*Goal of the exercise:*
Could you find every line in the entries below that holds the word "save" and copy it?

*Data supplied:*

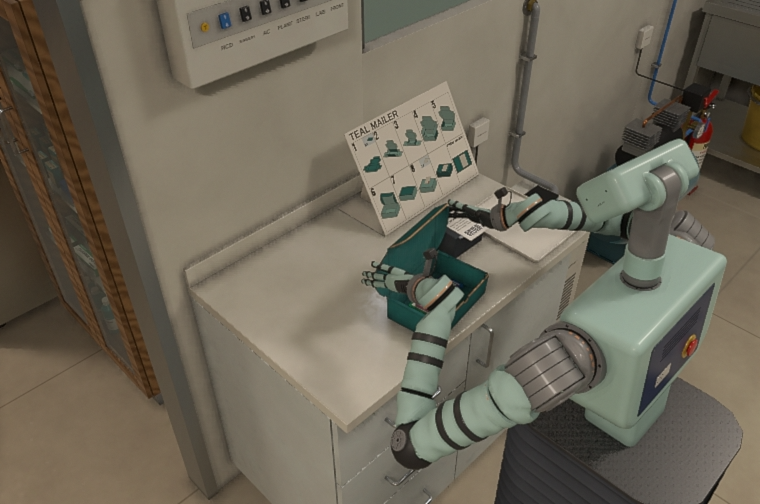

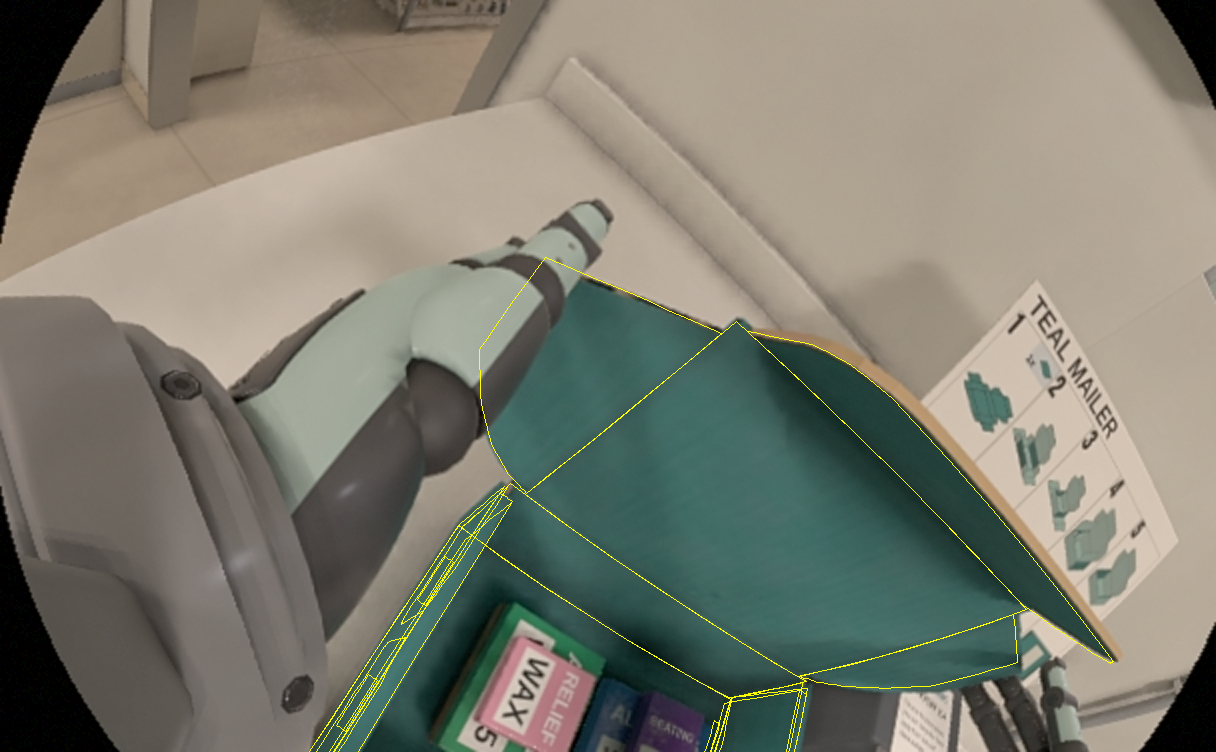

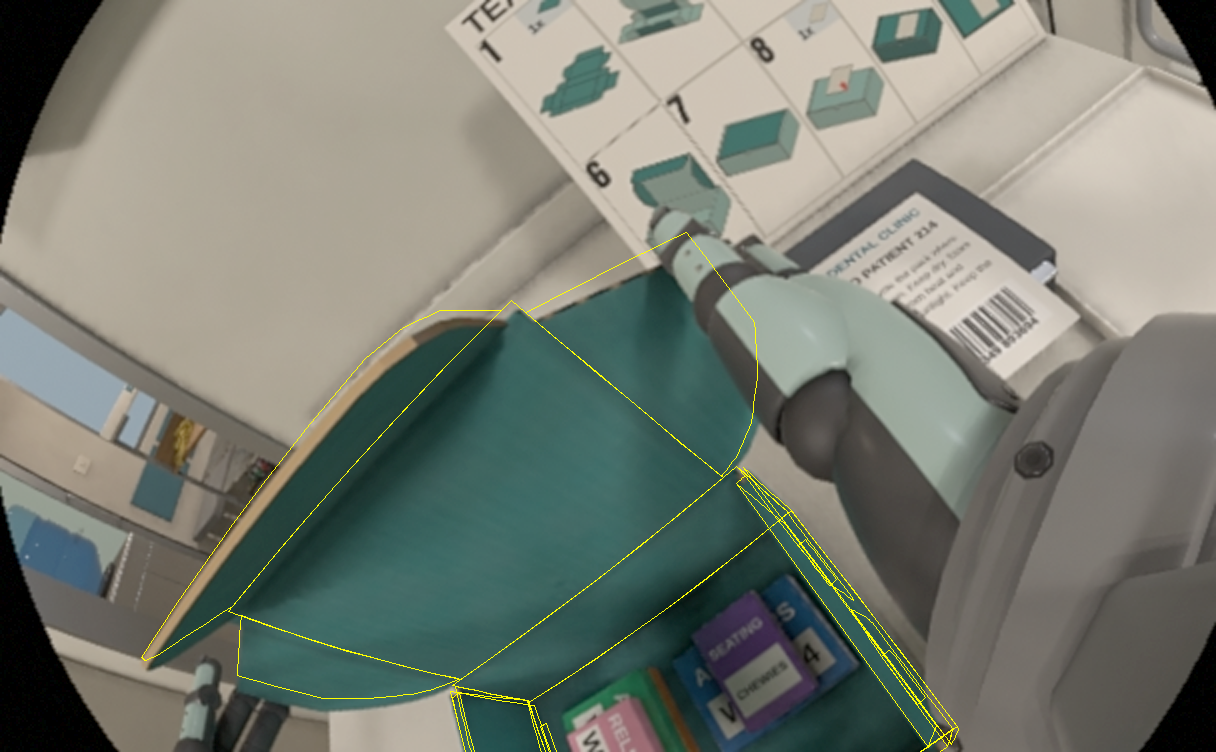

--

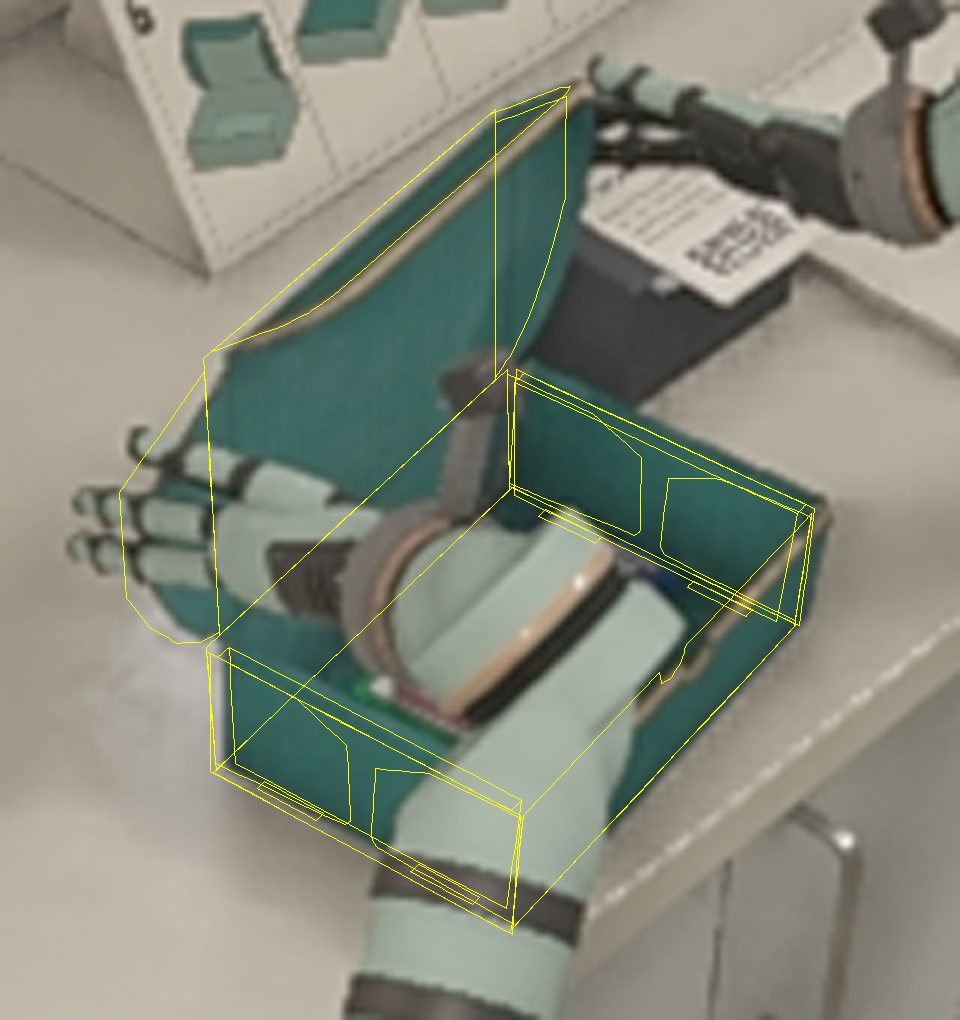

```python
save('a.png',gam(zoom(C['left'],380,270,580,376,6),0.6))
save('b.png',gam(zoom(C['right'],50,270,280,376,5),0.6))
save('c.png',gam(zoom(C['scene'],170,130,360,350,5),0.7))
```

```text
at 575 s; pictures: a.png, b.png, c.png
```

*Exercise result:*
save('a.png',gam(zoom(C['left'],380,270,580,376,6),0.6))
save('b.png',gam(zoom(C['right'],50,270,280,376,5),0.6))
save('c.png',gam(zoom(C['scene'],170,130,360,350,5),0.7))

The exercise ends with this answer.